Mexico City metro station

Barranca del Muerto is the southern terminus of Line 7 of the Mexico City Metro. It is located in the Álvaro Obregón borough. In 2019, the station had an average ridership of 45,703 passengers per day, making it the busiest station in Line 7.

==Name and pictogram==
The metro station is named after Avenida Barranca del Muerto, which was once a big depression, and is the same length as the actual avenue (barranca means gully or ravine). During the Mexican Revolution (1910–1921) this was a place where revolutionary soldiers dropped many corpses. Eagles and buzzards flew nearby, smelling rotten flesh. Popular imagination refers to the dead people's souls and ghosts restlessly promenading near that big hole. Thus, Barranca del Muerto means "Canyon of the Dead".

The station's pictogram depicts two eagles, although some say buzzards.

==History==
Metro Barranca del Muerto was opened on 19 December 1985, together with the whole 5 km long extension stretch of Line 7 from Tacubaya.

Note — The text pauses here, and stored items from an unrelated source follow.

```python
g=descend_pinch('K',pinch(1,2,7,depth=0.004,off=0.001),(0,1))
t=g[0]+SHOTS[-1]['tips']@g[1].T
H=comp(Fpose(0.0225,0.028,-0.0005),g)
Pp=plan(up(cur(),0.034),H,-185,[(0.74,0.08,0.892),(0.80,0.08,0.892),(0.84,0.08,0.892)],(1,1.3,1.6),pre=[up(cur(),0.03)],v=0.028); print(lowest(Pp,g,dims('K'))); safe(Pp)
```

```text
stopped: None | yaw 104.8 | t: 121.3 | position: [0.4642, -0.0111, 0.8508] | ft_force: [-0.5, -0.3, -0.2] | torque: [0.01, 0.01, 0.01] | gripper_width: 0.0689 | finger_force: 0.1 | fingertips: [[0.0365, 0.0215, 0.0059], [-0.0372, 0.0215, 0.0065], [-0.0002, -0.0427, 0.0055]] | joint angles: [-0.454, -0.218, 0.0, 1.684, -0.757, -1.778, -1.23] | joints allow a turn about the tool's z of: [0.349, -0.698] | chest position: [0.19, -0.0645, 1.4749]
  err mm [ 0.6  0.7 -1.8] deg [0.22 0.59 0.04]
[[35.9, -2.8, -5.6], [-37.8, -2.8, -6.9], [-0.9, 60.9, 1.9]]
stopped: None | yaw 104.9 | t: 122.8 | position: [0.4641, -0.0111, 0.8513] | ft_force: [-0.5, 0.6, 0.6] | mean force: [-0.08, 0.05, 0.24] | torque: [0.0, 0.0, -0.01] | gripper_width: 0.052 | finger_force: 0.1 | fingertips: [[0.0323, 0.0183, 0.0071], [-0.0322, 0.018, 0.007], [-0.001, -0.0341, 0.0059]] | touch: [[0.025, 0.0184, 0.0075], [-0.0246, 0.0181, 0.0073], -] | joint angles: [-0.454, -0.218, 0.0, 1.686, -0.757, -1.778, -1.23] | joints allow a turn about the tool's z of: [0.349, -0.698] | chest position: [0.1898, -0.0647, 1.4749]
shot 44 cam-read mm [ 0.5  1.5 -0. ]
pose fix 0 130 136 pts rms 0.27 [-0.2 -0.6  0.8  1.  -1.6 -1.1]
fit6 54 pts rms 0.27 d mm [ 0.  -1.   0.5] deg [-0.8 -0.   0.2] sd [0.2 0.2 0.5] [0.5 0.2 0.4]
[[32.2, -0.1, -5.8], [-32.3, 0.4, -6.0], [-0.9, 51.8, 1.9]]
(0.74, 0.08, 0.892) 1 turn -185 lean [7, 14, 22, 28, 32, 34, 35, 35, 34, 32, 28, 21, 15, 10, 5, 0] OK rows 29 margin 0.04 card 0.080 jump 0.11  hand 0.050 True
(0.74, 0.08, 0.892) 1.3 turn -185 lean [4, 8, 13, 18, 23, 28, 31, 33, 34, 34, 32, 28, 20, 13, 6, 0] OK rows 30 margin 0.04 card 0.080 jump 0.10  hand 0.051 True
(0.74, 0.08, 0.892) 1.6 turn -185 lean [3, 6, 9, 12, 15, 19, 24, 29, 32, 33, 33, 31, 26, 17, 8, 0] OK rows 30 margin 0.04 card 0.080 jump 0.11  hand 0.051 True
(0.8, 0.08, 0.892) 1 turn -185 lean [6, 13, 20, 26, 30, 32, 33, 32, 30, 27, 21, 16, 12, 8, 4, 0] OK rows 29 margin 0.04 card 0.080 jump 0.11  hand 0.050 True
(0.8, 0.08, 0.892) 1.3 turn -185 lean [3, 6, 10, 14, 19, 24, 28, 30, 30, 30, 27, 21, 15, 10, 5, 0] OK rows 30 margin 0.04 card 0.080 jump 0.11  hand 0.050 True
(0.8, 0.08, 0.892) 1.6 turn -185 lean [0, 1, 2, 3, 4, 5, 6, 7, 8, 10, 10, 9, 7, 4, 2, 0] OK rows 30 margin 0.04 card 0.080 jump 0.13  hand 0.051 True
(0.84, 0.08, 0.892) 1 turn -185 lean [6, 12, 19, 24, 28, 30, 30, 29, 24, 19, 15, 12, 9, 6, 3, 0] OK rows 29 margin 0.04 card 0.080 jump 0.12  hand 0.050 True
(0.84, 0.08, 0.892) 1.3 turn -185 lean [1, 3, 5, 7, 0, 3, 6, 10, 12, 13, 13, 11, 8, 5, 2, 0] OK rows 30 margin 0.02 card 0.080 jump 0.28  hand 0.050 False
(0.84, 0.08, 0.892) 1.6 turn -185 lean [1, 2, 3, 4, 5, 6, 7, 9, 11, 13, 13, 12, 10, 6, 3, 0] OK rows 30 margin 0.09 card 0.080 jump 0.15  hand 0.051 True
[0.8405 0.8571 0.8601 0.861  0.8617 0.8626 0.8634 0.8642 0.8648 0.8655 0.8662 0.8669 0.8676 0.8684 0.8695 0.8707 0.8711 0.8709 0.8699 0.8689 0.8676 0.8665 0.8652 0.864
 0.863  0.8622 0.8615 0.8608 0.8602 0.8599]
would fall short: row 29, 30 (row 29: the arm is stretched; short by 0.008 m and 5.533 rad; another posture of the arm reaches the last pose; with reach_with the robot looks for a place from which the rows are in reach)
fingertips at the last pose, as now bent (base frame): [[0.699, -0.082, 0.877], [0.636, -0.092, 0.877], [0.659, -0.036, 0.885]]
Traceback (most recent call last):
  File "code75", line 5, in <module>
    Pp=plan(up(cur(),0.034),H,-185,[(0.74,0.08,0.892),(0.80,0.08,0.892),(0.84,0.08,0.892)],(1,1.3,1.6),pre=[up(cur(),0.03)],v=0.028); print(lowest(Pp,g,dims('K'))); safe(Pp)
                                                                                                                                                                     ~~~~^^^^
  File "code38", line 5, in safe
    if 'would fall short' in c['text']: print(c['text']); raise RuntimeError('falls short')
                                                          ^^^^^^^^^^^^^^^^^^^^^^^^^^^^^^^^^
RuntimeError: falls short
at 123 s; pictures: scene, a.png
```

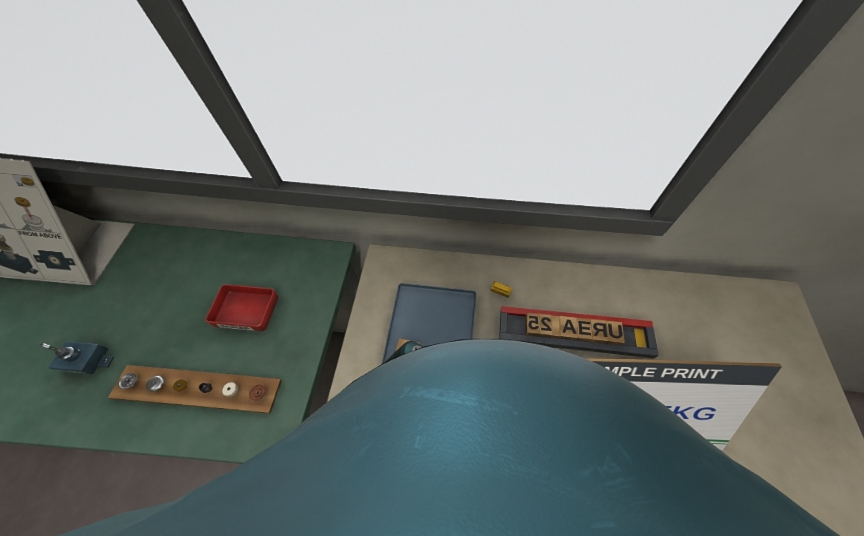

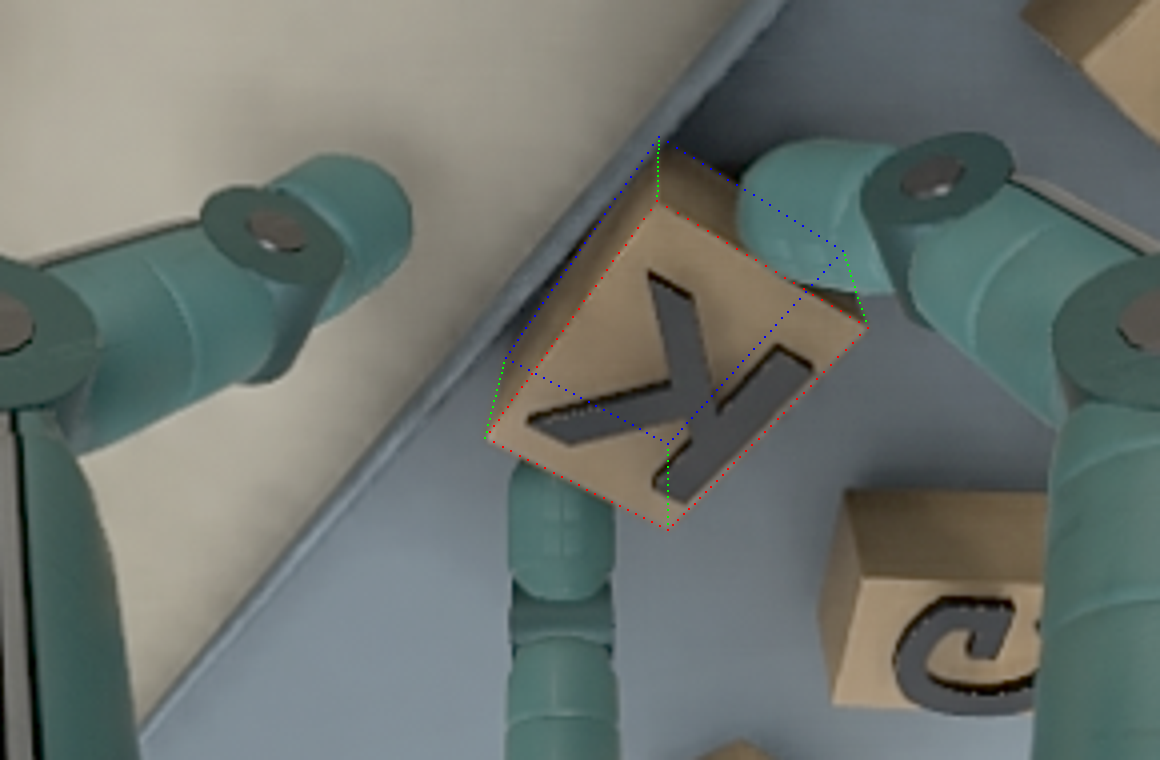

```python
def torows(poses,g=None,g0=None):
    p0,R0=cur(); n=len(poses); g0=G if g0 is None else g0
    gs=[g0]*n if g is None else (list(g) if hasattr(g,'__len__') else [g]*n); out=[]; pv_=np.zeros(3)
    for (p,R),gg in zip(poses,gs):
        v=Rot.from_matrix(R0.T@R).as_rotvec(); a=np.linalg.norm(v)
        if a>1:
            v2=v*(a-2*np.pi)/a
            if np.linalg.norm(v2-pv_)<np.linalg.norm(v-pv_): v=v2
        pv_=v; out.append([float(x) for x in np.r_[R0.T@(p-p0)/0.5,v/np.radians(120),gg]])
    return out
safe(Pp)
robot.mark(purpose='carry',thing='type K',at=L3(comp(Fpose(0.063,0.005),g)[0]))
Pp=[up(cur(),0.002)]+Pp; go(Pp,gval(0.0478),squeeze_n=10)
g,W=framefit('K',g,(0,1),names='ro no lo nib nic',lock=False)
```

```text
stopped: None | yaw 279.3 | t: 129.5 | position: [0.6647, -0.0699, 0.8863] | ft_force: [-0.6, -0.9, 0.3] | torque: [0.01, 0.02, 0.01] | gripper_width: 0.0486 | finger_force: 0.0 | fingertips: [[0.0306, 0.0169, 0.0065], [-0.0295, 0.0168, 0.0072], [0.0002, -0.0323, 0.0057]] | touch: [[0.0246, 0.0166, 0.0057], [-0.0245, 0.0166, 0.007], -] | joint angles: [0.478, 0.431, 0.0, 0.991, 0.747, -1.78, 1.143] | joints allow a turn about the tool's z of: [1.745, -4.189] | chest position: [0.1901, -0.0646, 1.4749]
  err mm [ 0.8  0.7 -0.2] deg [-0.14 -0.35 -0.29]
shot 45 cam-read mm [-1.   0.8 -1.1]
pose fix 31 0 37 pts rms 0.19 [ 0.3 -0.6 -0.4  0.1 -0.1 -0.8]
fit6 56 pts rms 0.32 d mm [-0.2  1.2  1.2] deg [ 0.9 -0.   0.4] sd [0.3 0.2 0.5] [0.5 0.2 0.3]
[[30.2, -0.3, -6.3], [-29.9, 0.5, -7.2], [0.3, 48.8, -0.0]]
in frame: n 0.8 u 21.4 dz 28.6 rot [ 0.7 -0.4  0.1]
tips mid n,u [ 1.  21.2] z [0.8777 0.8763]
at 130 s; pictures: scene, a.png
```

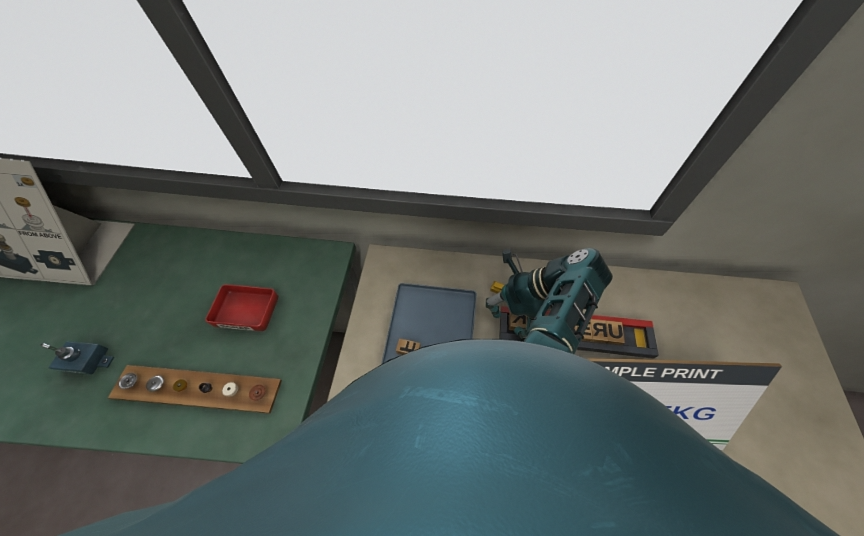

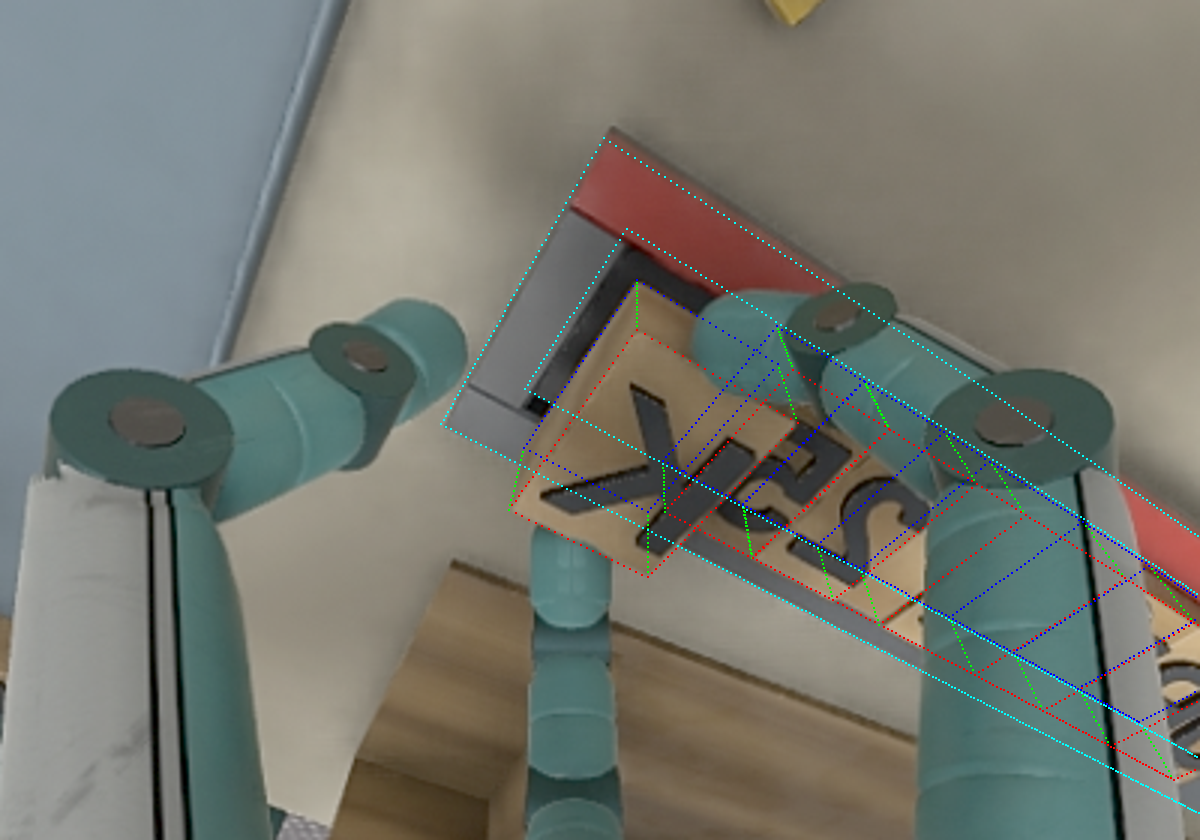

This station was supposed to be a provisional terminal. According to original plans, Line 7 would be extended south and reach as far as San Jerónimo. Nevertheless, such plans never materialized, and Barranca del Muerto has been Line 7 southern terminus since.

Recently, in 2017, mayors from the Álvaro Obregón and Magdalena Contreras municipalities, have asked Mexico City's government to pick up the project again and continue with the southern expansion of the line to San Jerónimo, that would benefit around 500,000 inhabitants of both municipalities.

==General information==
Metro Barranca del Muerto is located at the intersection of Avenida Revolución and Avenida Barranca del Muerto, on the border of the Álvaro Obregón and Benito Juárez municipalities.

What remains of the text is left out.